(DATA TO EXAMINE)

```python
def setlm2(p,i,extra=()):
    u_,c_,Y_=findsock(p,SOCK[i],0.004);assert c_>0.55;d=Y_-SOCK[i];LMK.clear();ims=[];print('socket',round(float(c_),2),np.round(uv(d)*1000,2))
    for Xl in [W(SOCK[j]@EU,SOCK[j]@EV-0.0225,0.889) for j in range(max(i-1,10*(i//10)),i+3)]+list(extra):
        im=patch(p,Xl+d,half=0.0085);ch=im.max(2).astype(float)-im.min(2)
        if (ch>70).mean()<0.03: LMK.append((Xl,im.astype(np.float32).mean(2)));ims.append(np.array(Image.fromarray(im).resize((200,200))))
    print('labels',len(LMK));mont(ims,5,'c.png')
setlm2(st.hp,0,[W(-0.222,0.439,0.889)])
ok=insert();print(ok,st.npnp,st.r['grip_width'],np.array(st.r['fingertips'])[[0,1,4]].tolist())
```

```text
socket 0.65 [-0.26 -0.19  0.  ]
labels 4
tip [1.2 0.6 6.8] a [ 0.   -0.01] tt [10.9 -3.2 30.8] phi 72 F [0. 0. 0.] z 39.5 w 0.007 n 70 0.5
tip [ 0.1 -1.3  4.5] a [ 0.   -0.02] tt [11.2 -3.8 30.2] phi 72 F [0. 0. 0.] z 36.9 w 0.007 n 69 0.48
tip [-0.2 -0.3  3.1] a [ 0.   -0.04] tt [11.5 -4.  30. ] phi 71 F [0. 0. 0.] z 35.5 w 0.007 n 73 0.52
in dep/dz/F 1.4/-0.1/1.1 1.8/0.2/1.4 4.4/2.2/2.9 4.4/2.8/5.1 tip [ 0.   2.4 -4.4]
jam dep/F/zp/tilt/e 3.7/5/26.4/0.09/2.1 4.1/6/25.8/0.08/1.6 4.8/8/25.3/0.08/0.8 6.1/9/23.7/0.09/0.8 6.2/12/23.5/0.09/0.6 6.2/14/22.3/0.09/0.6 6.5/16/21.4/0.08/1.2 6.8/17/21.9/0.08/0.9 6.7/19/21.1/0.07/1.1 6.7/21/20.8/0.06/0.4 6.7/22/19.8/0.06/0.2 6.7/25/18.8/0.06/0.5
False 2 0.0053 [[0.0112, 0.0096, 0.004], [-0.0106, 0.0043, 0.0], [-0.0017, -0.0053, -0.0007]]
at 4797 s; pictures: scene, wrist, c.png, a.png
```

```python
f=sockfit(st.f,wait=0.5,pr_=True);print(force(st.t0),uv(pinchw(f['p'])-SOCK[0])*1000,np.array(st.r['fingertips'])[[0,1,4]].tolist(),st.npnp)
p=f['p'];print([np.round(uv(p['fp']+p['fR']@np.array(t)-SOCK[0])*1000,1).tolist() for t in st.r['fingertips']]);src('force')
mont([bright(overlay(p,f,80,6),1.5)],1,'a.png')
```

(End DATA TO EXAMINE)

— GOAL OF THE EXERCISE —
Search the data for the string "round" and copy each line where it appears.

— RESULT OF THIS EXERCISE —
    u_,c_,Y_=findsock(p,SOCK[i],0.004);assert c_>0.55;d=Y_-SOCK[i];LMK.clear();ims=[];print('socket',round(float(c_),2),np.round(uv(d)*1000,2))
p=f['p'];print([np.round(uv(p['fp']+p['fR']@np.array(t)-SOCK[0])*1000,1).tolist() for t in st.r['fingertips']]);src('force')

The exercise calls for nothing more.